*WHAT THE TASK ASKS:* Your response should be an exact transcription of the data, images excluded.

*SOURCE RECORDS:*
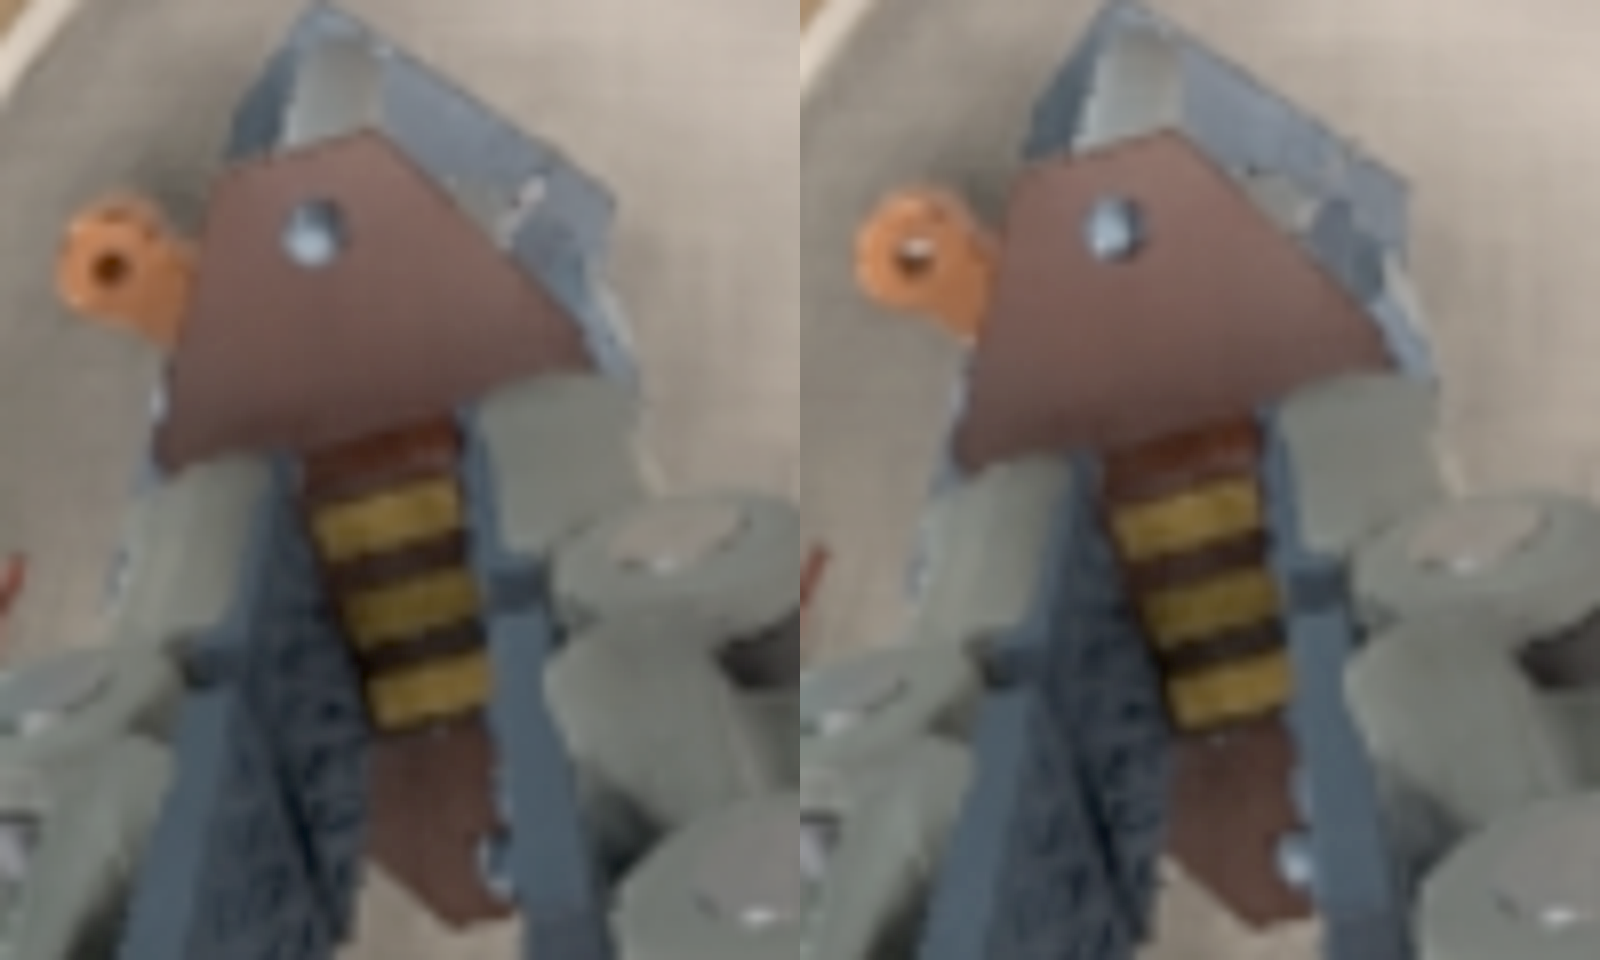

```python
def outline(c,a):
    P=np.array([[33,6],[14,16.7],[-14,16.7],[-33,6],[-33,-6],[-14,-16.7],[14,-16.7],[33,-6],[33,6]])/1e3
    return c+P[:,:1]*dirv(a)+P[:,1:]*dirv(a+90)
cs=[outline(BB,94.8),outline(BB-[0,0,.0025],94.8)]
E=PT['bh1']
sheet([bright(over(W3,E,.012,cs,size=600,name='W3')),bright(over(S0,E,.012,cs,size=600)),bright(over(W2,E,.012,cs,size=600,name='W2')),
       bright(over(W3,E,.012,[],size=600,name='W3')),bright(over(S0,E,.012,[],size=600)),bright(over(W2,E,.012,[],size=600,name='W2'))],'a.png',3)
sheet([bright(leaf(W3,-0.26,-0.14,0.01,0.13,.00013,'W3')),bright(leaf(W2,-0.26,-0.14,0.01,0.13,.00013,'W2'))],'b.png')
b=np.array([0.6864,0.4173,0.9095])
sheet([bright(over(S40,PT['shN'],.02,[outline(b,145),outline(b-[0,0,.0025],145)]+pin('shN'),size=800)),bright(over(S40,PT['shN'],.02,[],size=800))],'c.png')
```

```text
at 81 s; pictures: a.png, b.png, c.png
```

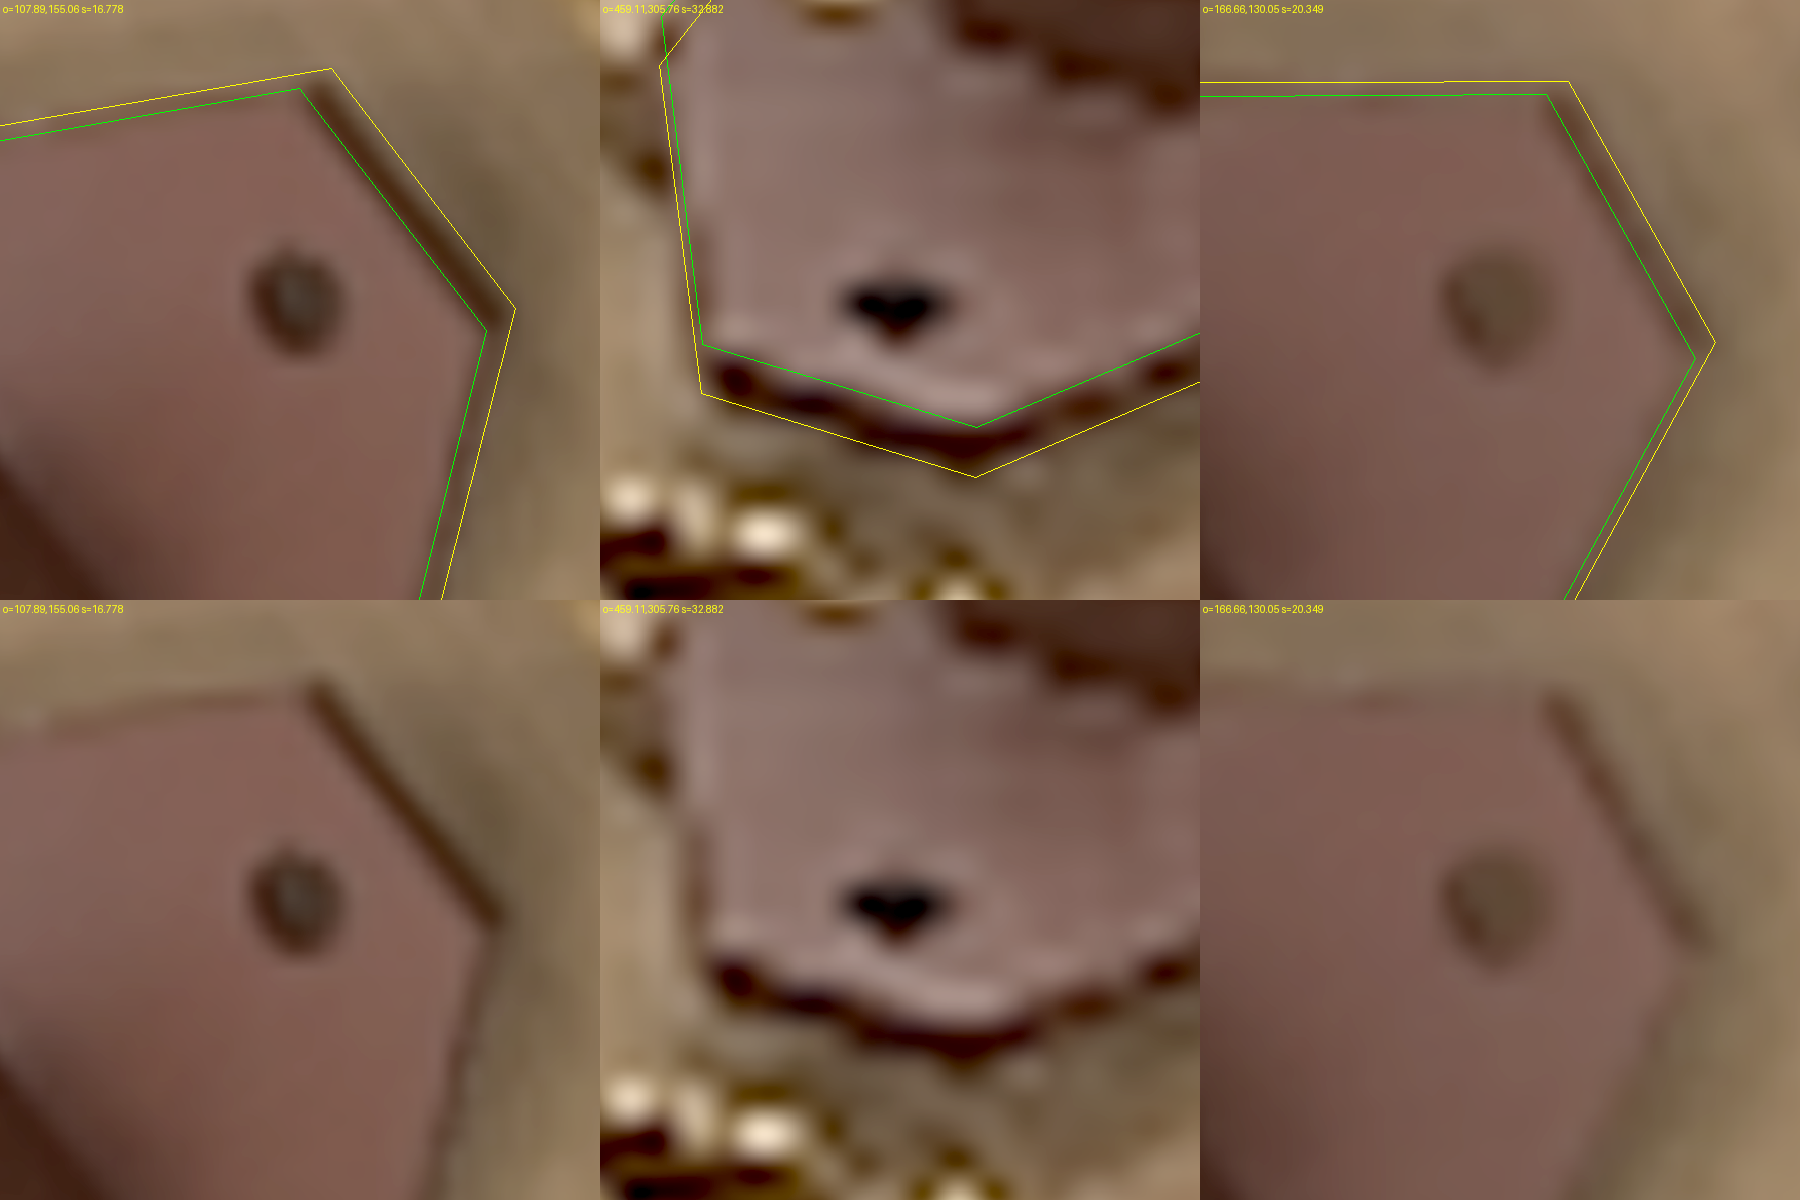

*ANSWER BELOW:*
```python
def outline(c,a):
    P=np.array([[33,6],[14,16.7],[-14,16.7],[-33,6],[-33,-6],[-14,-16.7],[14,-16.7],[33,-6],[33,6]])/1e3
    return c+P[:,:1]*dirv(a)+P[:,1:]*dirv(a+90)
cs=[outline(BB,94.8),outline(BB-[0,0,.0025],94.8)]
E=PT['bh1']
sheet([bright(over(W3,E,.012,cs,size=600,name='W3')),bright(over(S0,E,.012,cs,size=600)),bright(over(W2,E,.012,cs,size=600,name='W2')),
       bright(over(W3,E,.012,[],size=600,name='W3')),bright(over(S0,E,.012,[],size=600)),bright(over(W2,E,.012,[],size=600,name='W2'))],'a.png',3)
sheet([bright(leaf(W3,-0.26,-0.14,0.01,0.13,.00013,'W3')),bright(leaf(W2,-0.26,-0.14,0.01,0.13,.00013,'W2'))],'b.png')
b=np.array([0.6864,0.4173,0.9095])
sheet([bright(over(S40,PT['shN'],.02,[outline(b,145),outline(b-[0,0,.0025],145)]+pin('shN'),size=800)),bright(over(S40,PT['shN'],.02,[],size=800))],'c.png')
```

```text
at 81 s; pictures: a.png, b.png, c.png
```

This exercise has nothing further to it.